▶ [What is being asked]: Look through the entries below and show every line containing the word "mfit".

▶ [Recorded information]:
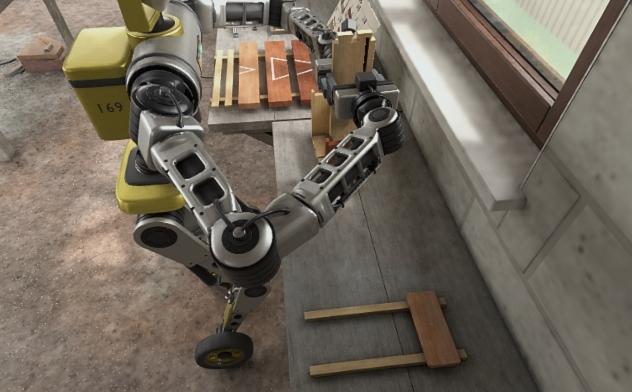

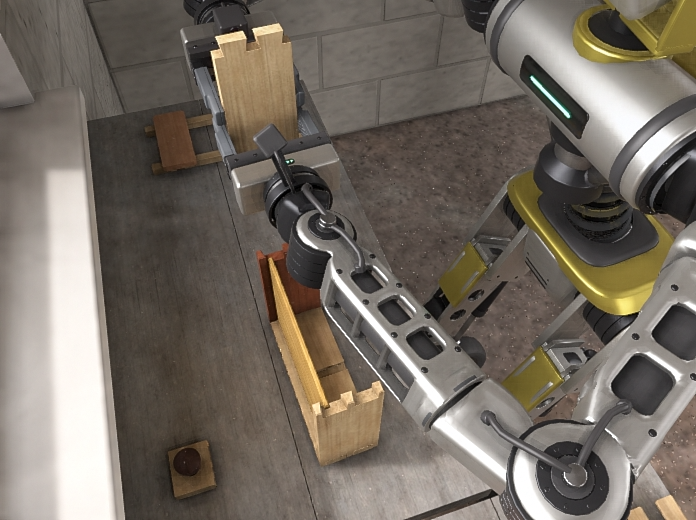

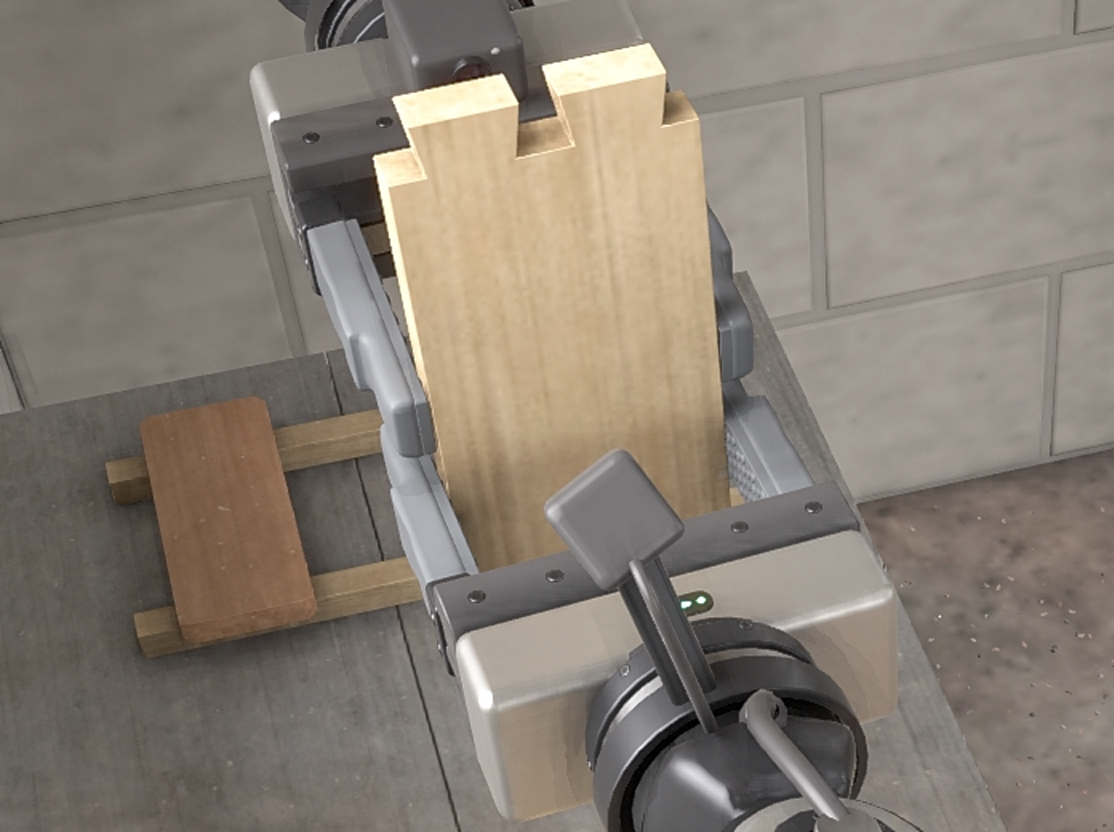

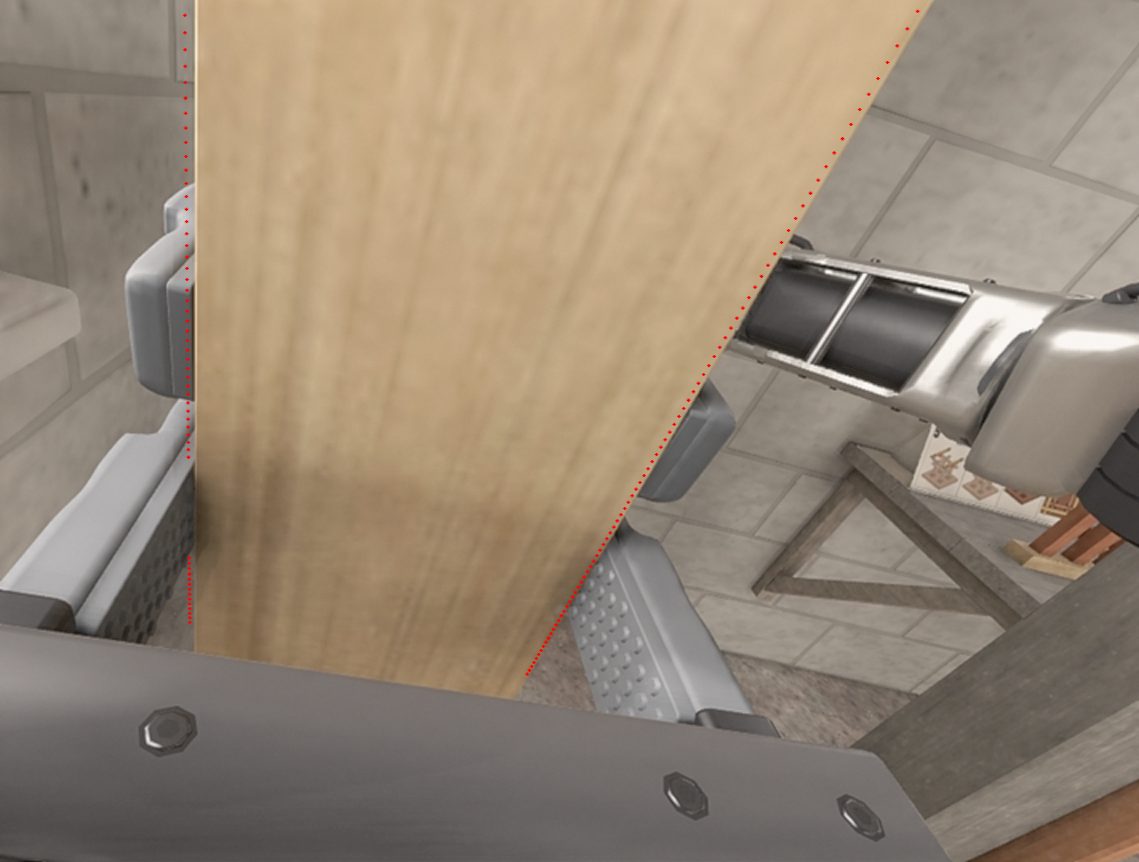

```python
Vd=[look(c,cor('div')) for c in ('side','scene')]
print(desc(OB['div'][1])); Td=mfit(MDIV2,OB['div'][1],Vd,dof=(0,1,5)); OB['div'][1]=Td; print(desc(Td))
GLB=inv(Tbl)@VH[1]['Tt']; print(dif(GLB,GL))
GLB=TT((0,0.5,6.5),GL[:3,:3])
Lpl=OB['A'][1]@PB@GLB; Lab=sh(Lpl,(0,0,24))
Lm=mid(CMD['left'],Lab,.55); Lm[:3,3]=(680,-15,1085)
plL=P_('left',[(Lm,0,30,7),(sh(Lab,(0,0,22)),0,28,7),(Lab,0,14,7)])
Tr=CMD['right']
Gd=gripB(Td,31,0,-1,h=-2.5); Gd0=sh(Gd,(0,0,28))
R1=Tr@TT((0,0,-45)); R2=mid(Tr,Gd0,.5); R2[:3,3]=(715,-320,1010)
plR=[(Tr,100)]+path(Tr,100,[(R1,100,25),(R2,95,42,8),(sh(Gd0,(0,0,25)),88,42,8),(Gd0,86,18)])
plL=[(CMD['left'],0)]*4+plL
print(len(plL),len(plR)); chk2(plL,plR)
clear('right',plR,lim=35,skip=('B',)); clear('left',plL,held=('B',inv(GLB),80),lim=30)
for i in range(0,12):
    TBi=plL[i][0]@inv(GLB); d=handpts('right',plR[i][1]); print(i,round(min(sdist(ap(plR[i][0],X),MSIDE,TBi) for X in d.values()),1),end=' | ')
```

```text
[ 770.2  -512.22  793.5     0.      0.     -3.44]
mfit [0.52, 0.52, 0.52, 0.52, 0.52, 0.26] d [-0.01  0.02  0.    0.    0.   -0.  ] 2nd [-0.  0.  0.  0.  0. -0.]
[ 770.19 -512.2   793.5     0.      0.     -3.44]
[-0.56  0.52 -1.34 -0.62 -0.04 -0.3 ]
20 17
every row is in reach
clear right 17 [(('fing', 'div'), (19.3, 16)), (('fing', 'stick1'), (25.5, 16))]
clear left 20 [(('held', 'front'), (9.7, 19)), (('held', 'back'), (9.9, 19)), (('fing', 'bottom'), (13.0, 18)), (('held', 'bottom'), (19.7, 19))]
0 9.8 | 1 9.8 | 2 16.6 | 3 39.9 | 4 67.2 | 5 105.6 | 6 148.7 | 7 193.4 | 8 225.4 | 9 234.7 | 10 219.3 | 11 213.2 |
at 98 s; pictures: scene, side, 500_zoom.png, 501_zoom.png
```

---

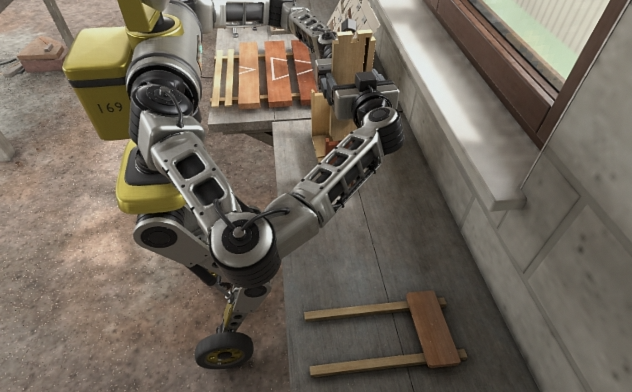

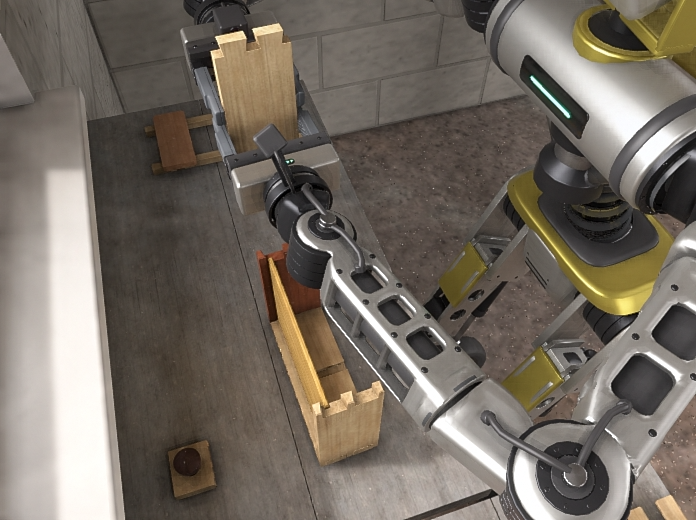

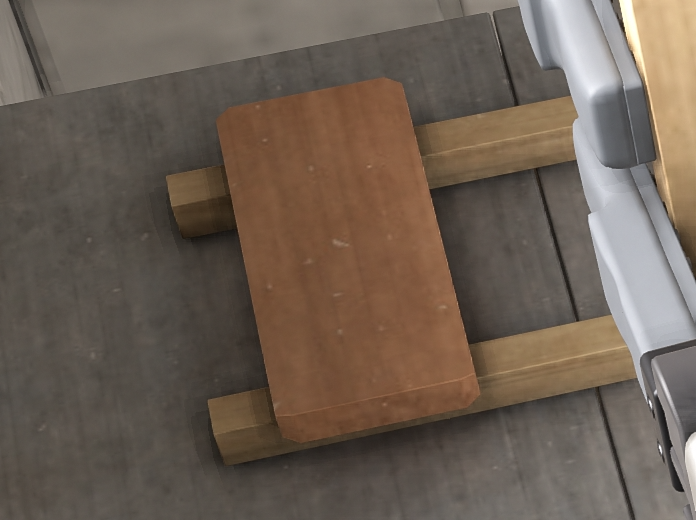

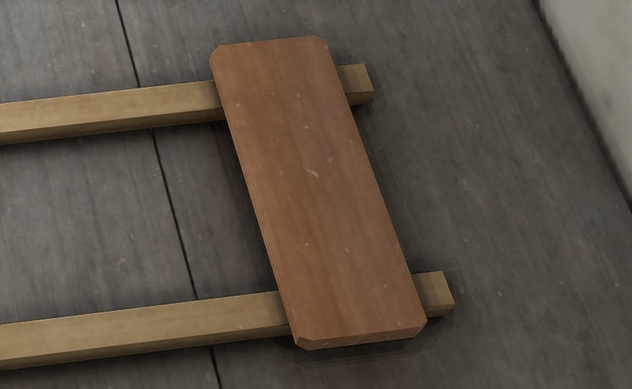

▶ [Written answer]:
print(desc(OB['div'][1])); Td=mfit(MDIV2,OB['div'][1],Vd,dof=(0,1,5)); OB['div'][1]=Td; print(desc(Td))
mfit [0.52, 0.52, 0.52, 0.52, 0.52, 0.26] d [-0.01  0.02  0.    0.    0.   -0.  ] 2nd [-0.  0.  0.  0.  0. -0.]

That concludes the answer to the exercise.